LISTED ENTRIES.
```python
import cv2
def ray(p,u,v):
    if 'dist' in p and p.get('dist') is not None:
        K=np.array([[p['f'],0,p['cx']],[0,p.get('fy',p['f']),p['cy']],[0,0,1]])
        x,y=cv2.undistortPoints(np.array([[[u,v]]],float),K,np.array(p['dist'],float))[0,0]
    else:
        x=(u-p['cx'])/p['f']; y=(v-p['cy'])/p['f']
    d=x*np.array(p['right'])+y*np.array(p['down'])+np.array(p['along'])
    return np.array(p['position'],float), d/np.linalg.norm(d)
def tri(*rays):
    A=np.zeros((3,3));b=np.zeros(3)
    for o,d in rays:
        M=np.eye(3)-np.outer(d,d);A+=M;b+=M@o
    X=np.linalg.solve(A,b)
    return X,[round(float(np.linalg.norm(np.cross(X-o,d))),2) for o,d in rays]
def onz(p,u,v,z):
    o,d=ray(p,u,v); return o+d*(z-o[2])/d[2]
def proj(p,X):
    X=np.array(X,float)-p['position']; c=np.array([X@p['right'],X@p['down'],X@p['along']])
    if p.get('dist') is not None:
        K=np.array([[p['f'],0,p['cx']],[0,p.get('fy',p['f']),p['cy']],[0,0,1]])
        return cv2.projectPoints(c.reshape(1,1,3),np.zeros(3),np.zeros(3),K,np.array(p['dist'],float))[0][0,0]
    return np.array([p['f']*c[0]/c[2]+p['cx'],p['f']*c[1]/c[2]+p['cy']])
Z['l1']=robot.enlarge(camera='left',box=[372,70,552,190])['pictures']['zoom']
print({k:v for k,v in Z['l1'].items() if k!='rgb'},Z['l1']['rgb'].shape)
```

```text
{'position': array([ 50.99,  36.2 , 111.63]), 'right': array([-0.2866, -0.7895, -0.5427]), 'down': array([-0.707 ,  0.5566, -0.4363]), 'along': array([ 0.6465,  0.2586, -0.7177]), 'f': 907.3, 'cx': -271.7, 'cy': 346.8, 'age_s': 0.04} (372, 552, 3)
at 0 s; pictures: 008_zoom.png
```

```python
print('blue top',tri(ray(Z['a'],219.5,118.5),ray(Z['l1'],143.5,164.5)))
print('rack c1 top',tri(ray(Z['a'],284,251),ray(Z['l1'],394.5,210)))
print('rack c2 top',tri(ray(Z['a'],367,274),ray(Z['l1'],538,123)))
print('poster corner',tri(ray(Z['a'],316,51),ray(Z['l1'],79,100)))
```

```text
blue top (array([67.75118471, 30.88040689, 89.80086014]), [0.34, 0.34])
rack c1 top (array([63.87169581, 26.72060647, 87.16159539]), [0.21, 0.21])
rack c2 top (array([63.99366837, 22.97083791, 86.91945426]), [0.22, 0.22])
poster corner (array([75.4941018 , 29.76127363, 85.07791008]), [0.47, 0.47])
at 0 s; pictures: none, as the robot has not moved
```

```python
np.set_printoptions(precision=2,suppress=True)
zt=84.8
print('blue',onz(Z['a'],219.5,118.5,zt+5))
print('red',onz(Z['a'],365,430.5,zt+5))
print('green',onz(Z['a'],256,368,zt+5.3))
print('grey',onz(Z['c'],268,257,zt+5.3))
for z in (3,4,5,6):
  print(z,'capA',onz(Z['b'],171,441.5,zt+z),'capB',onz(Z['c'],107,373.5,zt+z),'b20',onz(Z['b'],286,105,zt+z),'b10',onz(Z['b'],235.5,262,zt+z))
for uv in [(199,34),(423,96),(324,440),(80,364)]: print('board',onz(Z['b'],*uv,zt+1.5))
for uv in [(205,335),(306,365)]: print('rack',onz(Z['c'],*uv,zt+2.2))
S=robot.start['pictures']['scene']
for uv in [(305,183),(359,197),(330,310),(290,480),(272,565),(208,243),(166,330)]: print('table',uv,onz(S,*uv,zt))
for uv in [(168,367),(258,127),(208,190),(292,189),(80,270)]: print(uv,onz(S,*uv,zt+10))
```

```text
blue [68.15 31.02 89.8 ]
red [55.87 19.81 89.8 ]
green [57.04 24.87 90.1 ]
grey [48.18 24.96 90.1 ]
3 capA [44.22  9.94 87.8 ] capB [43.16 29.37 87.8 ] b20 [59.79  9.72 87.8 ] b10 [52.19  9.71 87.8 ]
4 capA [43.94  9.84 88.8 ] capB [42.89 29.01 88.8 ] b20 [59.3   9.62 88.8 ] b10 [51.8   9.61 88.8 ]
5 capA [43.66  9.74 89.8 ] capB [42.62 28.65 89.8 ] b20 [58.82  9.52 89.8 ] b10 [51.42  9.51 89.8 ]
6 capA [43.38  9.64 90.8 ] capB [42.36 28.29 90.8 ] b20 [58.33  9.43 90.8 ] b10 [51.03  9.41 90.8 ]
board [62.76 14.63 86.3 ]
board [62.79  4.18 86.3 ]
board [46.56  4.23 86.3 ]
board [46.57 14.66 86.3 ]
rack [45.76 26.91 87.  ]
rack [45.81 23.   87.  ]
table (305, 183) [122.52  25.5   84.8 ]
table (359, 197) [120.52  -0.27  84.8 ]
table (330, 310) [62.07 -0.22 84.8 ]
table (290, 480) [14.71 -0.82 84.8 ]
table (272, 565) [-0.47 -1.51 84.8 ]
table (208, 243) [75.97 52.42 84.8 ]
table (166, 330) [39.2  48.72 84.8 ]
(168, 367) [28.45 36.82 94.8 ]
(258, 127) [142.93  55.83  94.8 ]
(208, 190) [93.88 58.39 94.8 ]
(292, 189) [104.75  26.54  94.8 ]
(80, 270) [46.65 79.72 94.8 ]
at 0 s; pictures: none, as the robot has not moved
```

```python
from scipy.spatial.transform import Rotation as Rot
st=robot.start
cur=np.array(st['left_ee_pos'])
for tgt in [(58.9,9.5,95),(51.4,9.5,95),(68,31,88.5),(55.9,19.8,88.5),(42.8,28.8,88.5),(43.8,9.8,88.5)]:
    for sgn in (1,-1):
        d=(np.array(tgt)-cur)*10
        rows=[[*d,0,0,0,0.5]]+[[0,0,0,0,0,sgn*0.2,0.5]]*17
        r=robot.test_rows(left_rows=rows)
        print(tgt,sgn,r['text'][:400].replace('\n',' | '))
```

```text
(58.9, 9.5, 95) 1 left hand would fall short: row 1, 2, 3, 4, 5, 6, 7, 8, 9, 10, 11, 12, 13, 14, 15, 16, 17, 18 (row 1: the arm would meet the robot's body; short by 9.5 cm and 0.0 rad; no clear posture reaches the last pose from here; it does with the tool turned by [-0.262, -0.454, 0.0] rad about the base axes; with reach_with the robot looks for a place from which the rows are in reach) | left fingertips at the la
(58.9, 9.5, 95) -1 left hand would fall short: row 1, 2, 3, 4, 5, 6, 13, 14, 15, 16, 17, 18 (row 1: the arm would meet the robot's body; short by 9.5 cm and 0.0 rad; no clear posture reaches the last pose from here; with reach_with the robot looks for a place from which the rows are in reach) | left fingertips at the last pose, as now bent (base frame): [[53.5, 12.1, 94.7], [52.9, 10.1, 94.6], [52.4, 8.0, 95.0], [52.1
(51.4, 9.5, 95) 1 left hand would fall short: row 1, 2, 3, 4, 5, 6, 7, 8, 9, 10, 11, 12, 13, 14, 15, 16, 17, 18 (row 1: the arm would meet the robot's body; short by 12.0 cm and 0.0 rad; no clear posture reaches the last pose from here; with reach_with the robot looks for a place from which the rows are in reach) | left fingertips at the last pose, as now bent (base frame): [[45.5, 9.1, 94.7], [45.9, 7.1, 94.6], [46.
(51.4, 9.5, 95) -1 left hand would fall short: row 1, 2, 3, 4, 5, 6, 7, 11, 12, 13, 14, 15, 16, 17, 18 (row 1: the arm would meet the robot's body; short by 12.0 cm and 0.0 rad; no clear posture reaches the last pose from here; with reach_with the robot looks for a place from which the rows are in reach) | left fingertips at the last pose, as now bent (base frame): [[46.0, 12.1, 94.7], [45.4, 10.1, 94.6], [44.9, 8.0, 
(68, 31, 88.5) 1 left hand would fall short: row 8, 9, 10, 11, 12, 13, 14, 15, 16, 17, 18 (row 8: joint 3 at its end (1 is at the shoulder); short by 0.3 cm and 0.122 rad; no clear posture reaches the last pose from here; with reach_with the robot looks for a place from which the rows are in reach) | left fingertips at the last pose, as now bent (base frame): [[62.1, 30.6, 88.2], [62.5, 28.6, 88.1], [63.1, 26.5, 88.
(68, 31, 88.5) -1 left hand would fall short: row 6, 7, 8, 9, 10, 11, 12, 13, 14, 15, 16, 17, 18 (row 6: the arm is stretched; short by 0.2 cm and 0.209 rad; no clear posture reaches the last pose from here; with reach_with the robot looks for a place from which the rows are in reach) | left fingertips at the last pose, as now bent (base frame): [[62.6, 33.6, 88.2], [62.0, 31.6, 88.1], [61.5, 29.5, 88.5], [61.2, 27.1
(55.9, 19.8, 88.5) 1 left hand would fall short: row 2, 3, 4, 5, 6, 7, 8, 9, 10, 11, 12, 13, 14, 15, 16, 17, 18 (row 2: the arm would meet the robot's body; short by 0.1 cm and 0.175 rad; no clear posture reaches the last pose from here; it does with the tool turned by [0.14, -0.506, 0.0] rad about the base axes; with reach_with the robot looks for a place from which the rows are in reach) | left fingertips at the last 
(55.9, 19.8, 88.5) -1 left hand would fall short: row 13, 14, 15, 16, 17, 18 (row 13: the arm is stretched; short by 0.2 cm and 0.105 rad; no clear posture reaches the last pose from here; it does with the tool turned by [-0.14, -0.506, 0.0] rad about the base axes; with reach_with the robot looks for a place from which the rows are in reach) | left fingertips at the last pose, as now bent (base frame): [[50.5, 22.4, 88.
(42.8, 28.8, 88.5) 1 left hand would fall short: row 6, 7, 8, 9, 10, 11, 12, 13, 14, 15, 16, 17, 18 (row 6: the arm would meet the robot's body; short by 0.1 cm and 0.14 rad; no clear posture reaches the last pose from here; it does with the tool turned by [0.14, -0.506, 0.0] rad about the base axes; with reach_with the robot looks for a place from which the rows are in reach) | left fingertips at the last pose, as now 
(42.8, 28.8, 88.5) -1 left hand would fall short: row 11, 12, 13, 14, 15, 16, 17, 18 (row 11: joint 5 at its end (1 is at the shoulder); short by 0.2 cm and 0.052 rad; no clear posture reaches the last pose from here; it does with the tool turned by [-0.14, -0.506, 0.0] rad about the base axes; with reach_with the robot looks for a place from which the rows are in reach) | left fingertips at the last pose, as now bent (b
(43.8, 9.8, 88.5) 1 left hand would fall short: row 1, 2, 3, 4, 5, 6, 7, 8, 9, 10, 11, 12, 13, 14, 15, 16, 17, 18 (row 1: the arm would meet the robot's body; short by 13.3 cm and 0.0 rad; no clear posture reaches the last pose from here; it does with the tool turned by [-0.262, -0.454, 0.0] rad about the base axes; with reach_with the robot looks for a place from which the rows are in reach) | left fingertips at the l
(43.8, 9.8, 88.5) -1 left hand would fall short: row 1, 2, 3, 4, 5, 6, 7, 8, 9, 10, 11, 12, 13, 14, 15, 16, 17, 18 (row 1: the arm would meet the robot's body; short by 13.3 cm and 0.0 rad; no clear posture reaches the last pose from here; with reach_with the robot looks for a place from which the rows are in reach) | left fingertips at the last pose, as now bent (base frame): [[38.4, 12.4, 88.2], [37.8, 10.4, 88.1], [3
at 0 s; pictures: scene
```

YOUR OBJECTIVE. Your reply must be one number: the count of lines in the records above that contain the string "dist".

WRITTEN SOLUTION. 4